Journal of Computational Finance
ISSN:
1460-1559 (print)
1755-2850 (online)
Editor-in-chief: Christoph Reisinger
Volume 22, Number 3 (December 2018)
Editor's Letter
It is a pleasure to introduce to you the December 2018 issue of The Journal of Computational Finance. As ever, it covers a broad mix of novel and imaginative computational strategies for hedging, pricing and asset allocation.
Donatien Hainaut and Franck Moraux examine the hedging of options with self- exciting market shocks; Yaxiong Zeng and Diego Klabjan demonstrate the performance of reinforcement learning for the optimization of portfolios of American options; Fabien Le Floc’h analyzes adaptive methods to evaluate the integrals that arise in standard pricing formulas for the Heston model; and J. Lars Kirkby discusses extensively a unified framework for pricing exotic and early exercise options via recursion of the value, density or characteristic function under Le´vy dynamics.
In addition, I am delighted to welcome three new members to the editorial board. Christa Cuchiero from the University of Vienna is a leading expert on the modeling of financial markets with affine and polynomial processes as well as on stochastic portfolio theory, and she has recently made groundbreaking contributions to the calibration of models with neural networks. Athena Picarelli, currently at the University of Verona, is known for her work on stochastic optimal control problems, their numerical realization and their applications to hedging, portfolio optimization and risk management. Adil Reghai, head of quantitative research for equities and commodities at Natixis, brings with him many years of experience in developing and implementing cutting-edge models within the financial industry.
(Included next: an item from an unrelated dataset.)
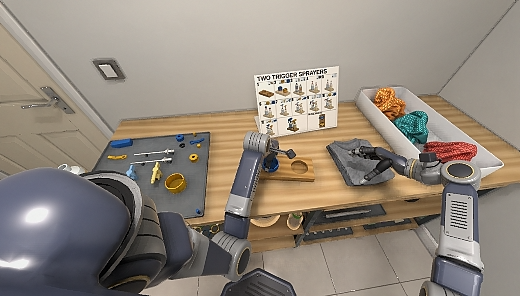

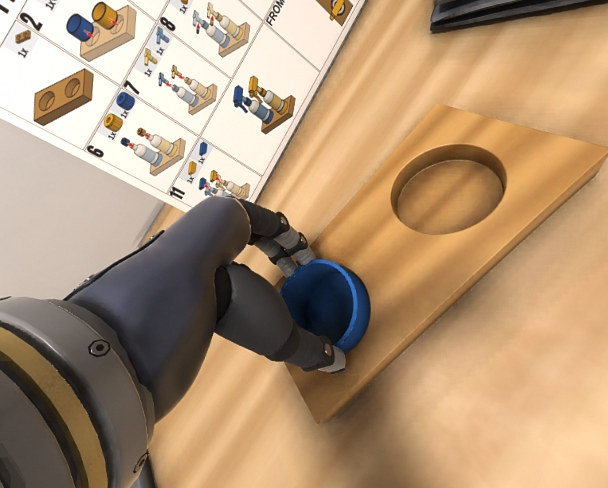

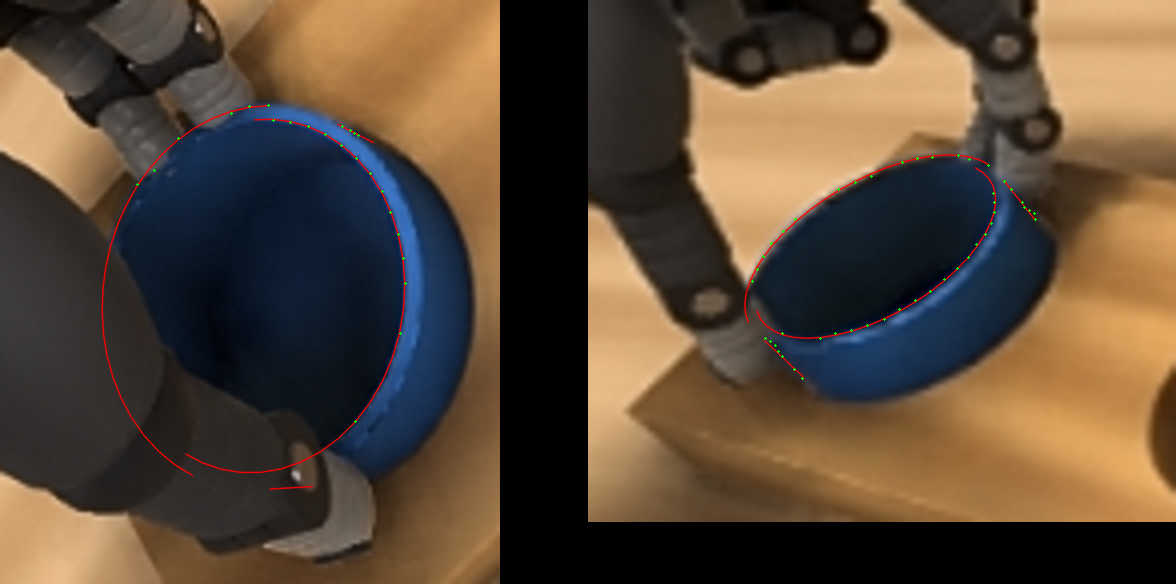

Their expertise will help shape The Journal of Computational Finance in the abovementioned areas, and we particularly encourage your submissions in any of these.
I wish you an inspirational read and all the best for the coming year.
Christoph Reisinger
University of Oxford
Papers in this issue
Hedging of options in the presence of jump clustering
This paper analyzes the efficiency of hedging strategies for stock options in the presence of jump clustering.
Portfolio optimization for American options
In this paper, the authors construct strategies for an American option portfolio by exercising options at optimal timings with optimal weights determined concurrently.
An adaptive Filon quadrature for stochastic volatility models
In this paper, the author describes a simple adaptive Filon method that performs better and more accurately than various popular alternatives for pricing options under the Heston model.
American and exotic option pricing with jump diffusions and other Lévy processes
This paper develops a general methodology for pricing early exercise and exotic financial options by extending the recently developed PROJ method.